从河南回来后,又重读巴莫阿依的《彝族祖灵信仰研究》,这是巴莫小组最有价值的一本彝学专著。依我之见,其学术地位相埒于格勒先生的藏学博士论文《论藏文化的起源形成与周围民族的关系》。因孙子汶在大白事件中以突击队长的身份,在甘孜县奇袭藏军一举获胜,故格勒博士写到此一事件的《甘孜史话》,也成了我的必读文献之一。

20日,斯兹伍各重孙辈的古瓦先生从甘洛给我打来电话,仅本次电话笔记就记了3600余字。他父亲孙国祥,生前是斯兹伍各的贴身警卫。提及斯兹伍各,古瓦必称孙仿将军。当年礼州的连锁暗杀事件,是古瓦提供的。若不曾找到悉心了解其家族史的古瓦,本书将失去很多珍贵细节。除了当面采访外,这样的电话,古瓦至少打过七八次,或补充,或更正,或讨论,尤为认真。我在凉山时,古瓦带我去清溪古镇,那是斯兹家族的发祥地。其祖先马林 ,斯兹伍各的五世祖,因举事为清军追杀,这在几道道光手谕中有记载。

同样多次打电话过来的冕宁池启芬校长,她母亲是斯兹伍各将军的侄女,父亲是将军的外甥,她提供的细节也尤为珍贵。22日她打来的电话,我记了3000余字。且通过池启芬,我打通了萧雅兰老人的电话。他的曾祖父萧华,是少年斯兹伍各的汉族私塾先生;萧华老先生的外甥陈佐周,当年是靖边司令部少将司令斯兹伍各的汉族秘书。

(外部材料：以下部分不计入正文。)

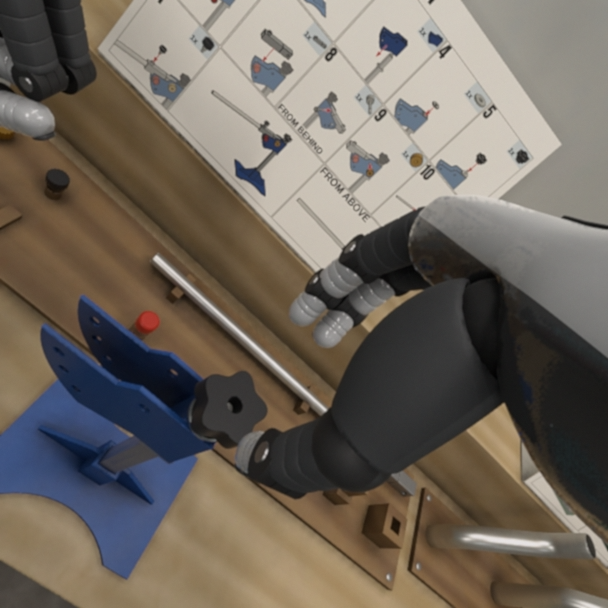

25日起,我开始读各类传记,以确定本书的结构和笔调。先读法国人写的《纳博科夫传》及美国人写的《薇拉传 ,然后是《卡夫卡传》《史记》《玛丽娜·阿布拉莫维奇》《高卢战记》《吉本自传》和普鲁塔克的《希腊罗马名人传》等等。

与此同时,一面从各类文献中汇集彝族谚语。我认为,能直接表达彝族思维的,一是谚语,二是禁忌,三是毕摩、苏尼法事,四是民族史诗,五是婚丧礼俗等;一面将民国时期出版的四川谚语集《蜀籁》逐条打入电脑。后来写到斯兹伍各(其谱名为孙绍福)的二哥孙绍德因过于温文厚道,使父亲孙念发暗自担心时,正好打《蜀籁》打到做个鬼都害不死人条目,就把这句四川汉人谚语顺到书稿中。

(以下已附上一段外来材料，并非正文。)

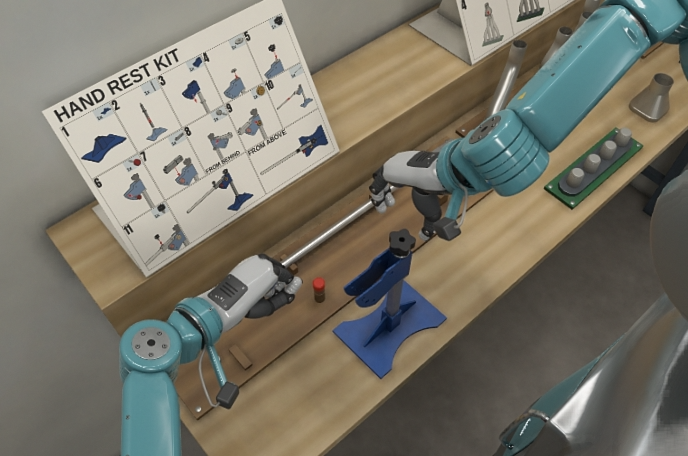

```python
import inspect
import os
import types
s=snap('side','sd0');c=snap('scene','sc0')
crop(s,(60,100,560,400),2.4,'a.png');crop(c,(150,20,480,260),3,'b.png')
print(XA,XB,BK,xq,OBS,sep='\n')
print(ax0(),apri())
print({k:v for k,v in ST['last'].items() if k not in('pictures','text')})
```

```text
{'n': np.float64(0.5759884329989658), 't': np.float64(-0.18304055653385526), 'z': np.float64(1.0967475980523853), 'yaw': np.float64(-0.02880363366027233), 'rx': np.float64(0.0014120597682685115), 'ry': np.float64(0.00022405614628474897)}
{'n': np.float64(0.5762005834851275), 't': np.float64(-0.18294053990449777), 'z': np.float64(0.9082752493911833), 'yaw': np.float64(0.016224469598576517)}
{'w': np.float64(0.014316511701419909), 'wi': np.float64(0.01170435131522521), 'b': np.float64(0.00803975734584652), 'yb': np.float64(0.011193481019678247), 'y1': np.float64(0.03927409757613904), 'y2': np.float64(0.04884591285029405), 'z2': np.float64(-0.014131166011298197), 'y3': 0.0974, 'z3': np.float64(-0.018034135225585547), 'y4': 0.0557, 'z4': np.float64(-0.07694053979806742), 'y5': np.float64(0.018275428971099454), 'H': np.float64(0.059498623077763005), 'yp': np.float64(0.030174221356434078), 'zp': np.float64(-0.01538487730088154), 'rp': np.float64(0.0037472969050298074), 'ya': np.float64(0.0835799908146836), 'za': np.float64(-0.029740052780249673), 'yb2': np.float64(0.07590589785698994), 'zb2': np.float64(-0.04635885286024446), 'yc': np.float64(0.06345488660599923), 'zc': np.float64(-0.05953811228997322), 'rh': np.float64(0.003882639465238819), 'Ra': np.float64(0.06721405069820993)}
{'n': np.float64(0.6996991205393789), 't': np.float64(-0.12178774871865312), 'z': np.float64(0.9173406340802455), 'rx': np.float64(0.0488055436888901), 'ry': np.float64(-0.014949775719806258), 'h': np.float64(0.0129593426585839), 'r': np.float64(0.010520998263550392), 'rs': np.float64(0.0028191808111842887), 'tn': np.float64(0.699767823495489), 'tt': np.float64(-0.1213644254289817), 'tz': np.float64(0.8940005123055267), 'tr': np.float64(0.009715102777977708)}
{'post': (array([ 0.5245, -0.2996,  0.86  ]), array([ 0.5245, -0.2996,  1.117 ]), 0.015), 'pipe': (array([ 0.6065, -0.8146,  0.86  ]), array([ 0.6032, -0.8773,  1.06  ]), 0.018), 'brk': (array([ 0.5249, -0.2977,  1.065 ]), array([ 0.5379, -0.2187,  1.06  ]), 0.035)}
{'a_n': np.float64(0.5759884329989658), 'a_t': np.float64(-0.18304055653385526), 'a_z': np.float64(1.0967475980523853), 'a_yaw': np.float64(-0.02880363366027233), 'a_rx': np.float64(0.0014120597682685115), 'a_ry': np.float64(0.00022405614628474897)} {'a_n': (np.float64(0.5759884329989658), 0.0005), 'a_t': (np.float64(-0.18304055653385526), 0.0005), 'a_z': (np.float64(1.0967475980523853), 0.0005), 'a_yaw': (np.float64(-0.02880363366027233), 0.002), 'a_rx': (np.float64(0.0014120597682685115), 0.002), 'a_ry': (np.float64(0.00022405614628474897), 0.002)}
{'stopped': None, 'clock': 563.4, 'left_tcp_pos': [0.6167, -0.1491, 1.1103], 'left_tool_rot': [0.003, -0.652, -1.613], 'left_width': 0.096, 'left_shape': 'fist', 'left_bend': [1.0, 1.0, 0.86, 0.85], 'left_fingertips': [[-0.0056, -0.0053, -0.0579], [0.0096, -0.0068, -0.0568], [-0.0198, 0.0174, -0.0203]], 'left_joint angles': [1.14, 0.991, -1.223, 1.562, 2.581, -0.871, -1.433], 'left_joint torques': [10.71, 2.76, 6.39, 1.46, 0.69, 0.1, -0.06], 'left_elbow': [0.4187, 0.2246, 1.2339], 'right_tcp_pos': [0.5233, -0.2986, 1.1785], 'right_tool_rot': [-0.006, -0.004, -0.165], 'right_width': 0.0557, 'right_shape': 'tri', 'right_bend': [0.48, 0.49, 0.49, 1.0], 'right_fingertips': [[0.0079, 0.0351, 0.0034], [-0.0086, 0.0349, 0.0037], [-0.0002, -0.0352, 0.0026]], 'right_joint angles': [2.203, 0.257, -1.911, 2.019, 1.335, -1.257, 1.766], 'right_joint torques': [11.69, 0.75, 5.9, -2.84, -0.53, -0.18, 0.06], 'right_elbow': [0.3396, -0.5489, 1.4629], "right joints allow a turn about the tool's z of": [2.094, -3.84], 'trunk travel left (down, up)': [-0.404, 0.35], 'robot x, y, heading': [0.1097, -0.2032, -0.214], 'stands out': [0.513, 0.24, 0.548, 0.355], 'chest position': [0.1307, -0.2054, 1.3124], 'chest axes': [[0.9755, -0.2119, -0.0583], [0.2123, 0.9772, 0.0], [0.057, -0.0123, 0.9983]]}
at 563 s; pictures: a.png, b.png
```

幸运的是,我手头有一本1981年的《四川省地图集》,其分县地形图的比例尺,在1:25万至1:50万之间,其地名之详尽,地形之精细,令我惊讶不已;它有三公斤重,是我原单位的校友兼同事王莉女士,于1986年出差四川省测绘局,替我讨来并背回无锡的。

27日,我由无锡去上海,在世纪公园地铁站拿到小姐从芝加哥托人捎来的苹果手提电脑。当日在旅馆里花了一个晚上的时间,试用这个于我完全陌生的Mac操作系统。就像瞎子摸象一样,居然摸出了一点门道,甚而上了网,拿它跟小姐取得了联系。有了小姐的远程指导,关于苹果的一切疑难问题,都迎刃而解。我手头数万册电子文献,至少有五分之一是DJVU格式,小姐替我找来用于苹果的免费正版DJVU阅读器,消除了这个因更新电脑而出现的最大障碍。用顺手了,一时兴起,写了一组微博短文果粉笔记:初用苹果时,发到网上去。而本书是我在苹果上写出的第一个书稿。

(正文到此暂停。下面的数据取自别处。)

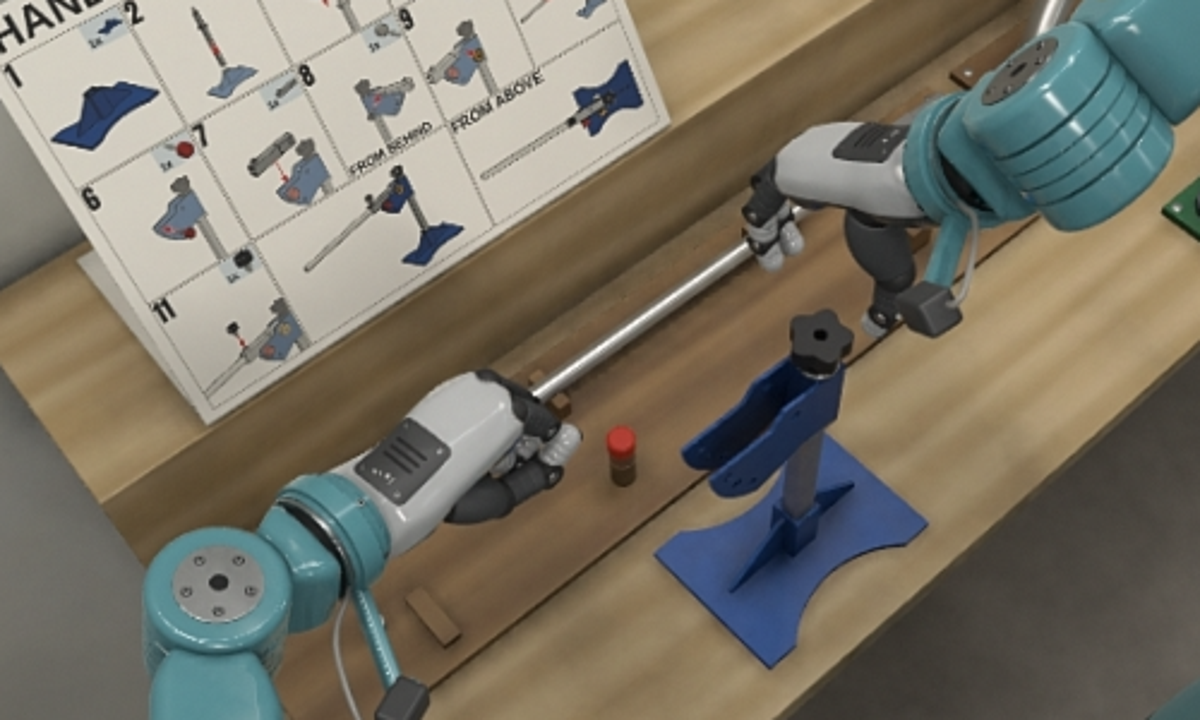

28日,到上海的第二天,我去了上海图书馆。凡跟凉山、彝族相关的书籍,全部翻一遍,挑重要的拍到相机里。此前我在西昌图书馆所拍的岭光电先生的原版《倮情述论》仅40余页,而在上海图书馆拍到的修订本有130余页。民国文献是要交钱的,我选最重要的拍了136页,每页1元,这比成都、兰州便宜得多;其中最珍贵的是山逸先生编撰的《袍哥内幕》,由民间报重庆总社出版于民国三十五年元月。所拍图书34部,5381页,历时3日;而消化它们,同时做索引笔记,历时20余日。

我是20131122日动笔的。

当天上午写了900余字,下午写了2000余字,感觉写得下去。到28日,写了11200余字,因感觉第一章小说味重,第二章学术味重,就有了重大调整,把有关地理、历史、民族等背景,如彝族、凉山、利利土司、斯兹土司、清溪马氏、马林叛变、彝族婚姻制度、支格阿鲁、袍哥会等等,全归入附录,称其为本书相关主题之解释或补充,以免行文时冲淡对传主的叙述。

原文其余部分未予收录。